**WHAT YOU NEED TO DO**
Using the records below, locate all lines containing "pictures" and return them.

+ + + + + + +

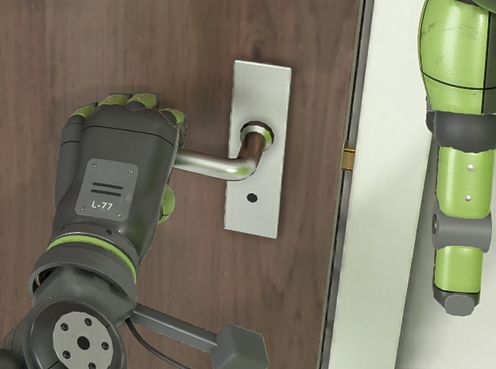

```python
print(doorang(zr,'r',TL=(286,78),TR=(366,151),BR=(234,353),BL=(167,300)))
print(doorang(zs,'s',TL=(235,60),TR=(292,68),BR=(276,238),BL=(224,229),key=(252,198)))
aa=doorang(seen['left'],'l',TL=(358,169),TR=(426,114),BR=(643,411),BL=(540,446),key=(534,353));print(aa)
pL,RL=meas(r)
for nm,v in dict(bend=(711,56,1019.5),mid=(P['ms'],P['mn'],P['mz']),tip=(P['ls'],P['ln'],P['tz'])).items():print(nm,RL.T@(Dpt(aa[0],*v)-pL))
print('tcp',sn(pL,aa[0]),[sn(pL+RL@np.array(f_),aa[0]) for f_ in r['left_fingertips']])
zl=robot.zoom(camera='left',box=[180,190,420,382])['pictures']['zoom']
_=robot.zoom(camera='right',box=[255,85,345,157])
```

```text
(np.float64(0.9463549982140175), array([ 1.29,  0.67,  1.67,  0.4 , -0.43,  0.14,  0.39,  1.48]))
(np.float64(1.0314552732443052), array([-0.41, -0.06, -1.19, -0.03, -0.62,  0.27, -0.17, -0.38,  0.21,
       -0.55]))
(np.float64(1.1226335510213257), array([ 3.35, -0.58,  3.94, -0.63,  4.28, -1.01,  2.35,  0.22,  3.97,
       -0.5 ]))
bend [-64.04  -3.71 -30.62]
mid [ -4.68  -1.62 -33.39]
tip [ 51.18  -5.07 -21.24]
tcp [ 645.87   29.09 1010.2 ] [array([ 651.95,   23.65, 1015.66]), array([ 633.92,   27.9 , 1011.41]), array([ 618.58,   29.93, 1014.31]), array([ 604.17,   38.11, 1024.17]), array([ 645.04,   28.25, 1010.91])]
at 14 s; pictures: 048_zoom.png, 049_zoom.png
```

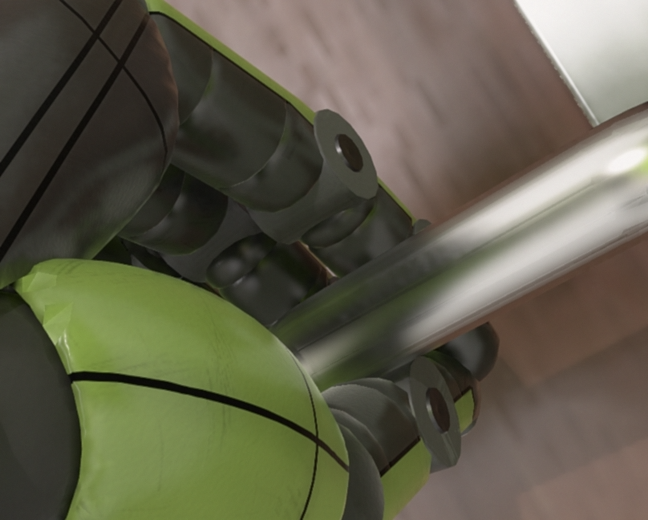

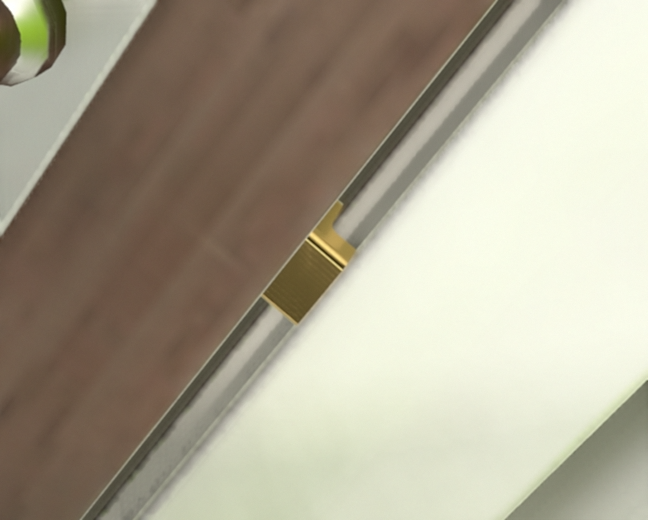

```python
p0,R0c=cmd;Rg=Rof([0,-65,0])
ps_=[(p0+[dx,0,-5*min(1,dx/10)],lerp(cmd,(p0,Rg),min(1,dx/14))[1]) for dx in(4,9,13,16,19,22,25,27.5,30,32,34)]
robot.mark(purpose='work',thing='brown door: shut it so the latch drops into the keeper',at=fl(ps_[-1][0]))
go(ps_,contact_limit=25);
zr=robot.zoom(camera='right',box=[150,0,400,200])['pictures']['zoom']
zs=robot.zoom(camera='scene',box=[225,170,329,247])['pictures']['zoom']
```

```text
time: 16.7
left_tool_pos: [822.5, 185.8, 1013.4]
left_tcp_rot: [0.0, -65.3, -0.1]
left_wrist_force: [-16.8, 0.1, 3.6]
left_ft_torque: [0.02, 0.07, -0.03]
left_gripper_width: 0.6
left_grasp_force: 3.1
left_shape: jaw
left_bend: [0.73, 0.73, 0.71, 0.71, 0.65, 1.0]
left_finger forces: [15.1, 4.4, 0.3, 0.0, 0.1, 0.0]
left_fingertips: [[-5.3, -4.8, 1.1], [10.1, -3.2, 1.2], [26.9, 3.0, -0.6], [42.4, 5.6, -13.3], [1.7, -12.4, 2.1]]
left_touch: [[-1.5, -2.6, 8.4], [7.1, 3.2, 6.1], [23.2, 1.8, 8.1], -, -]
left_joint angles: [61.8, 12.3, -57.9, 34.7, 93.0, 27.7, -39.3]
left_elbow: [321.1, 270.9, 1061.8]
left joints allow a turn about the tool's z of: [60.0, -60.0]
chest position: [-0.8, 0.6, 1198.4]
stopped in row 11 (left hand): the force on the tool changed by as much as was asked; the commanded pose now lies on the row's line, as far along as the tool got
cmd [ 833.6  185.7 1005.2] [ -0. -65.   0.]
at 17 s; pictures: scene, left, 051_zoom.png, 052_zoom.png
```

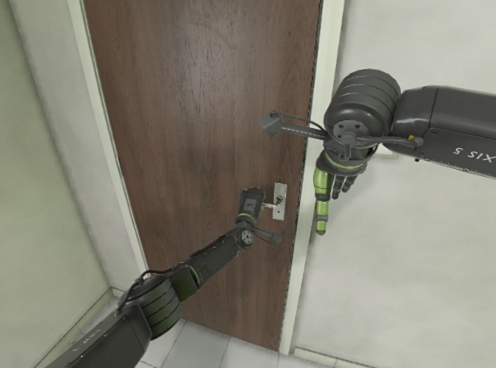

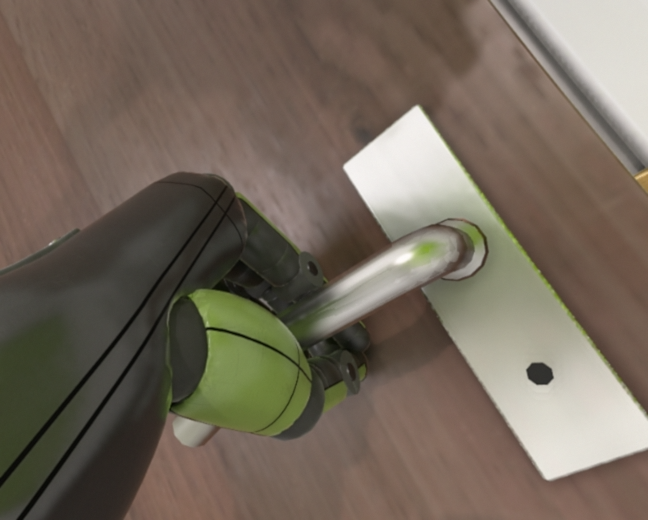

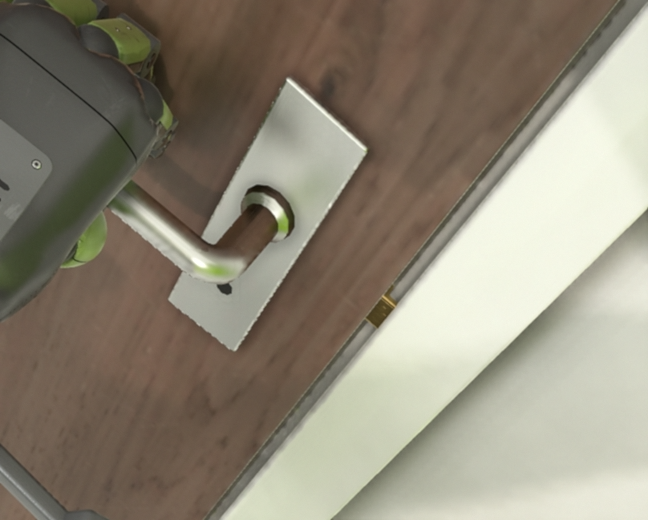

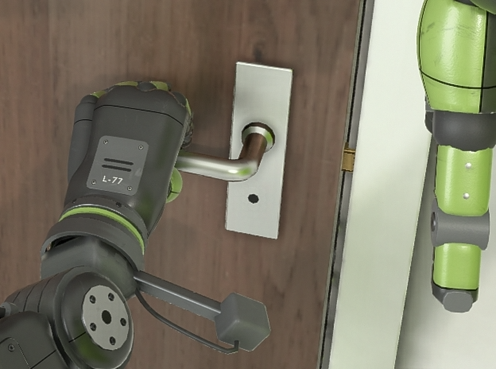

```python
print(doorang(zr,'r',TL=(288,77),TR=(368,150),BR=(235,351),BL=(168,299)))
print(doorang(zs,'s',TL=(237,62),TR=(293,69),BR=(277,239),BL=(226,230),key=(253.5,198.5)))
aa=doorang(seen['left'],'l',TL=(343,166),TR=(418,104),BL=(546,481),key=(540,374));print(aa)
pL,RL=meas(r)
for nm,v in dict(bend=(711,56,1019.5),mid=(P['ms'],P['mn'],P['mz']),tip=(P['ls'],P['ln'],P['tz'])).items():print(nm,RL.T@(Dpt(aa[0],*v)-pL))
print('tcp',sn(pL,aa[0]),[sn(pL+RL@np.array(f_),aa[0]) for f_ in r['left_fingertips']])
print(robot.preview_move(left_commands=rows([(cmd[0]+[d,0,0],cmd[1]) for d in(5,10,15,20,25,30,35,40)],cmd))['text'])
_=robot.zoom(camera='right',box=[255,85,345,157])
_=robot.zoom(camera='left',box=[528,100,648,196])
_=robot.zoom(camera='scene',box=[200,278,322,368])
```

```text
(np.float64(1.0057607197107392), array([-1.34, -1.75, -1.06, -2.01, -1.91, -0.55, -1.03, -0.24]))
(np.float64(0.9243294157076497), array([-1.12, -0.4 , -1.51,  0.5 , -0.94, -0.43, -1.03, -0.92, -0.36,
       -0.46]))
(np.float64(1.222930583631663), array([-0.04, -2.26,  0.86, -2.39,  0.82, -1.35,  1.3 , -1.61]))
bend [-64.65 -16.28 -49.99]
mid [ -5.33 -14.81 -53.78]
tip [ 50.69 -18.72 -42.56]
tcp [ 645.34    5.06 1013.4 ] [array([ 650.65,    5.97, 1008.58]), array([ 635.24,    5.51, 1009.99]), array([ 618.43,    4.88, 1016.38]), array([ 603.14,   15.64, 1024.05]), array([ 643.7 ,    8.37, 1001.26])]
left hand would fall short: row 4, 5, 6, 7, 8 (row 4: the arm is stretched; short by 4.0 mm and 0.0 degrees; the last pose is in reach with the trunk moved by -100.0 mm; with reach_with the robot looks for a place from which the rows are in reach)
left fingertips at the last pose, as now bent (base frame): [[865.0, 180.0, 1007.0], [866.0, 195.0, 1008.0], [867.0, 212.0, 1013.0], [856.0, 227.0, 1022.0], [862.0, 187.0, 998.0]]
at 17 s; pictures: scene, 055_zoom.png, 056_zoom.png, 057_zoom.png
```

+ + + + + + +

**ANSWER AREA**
zl=robot.zoom(camera='left',box=[180,190,420,382])['pictures']['zoom']
at 14 s; pictures: 048_zoom.png, 049_zoom.png
zr=robot.zoom(camera='right',box=[150,0,400,200])['pictures']['zoom']
zs=robot.zoom(camera='scene',box=[225,170,329,247])['pictures']['zoom']
at 17 s; pictures: scene, left, 051_zoom.png, 052_zoom.png
at 17 s; pictures: scene, 055_zoom.png, 056_zoom.png, 057_zoom.png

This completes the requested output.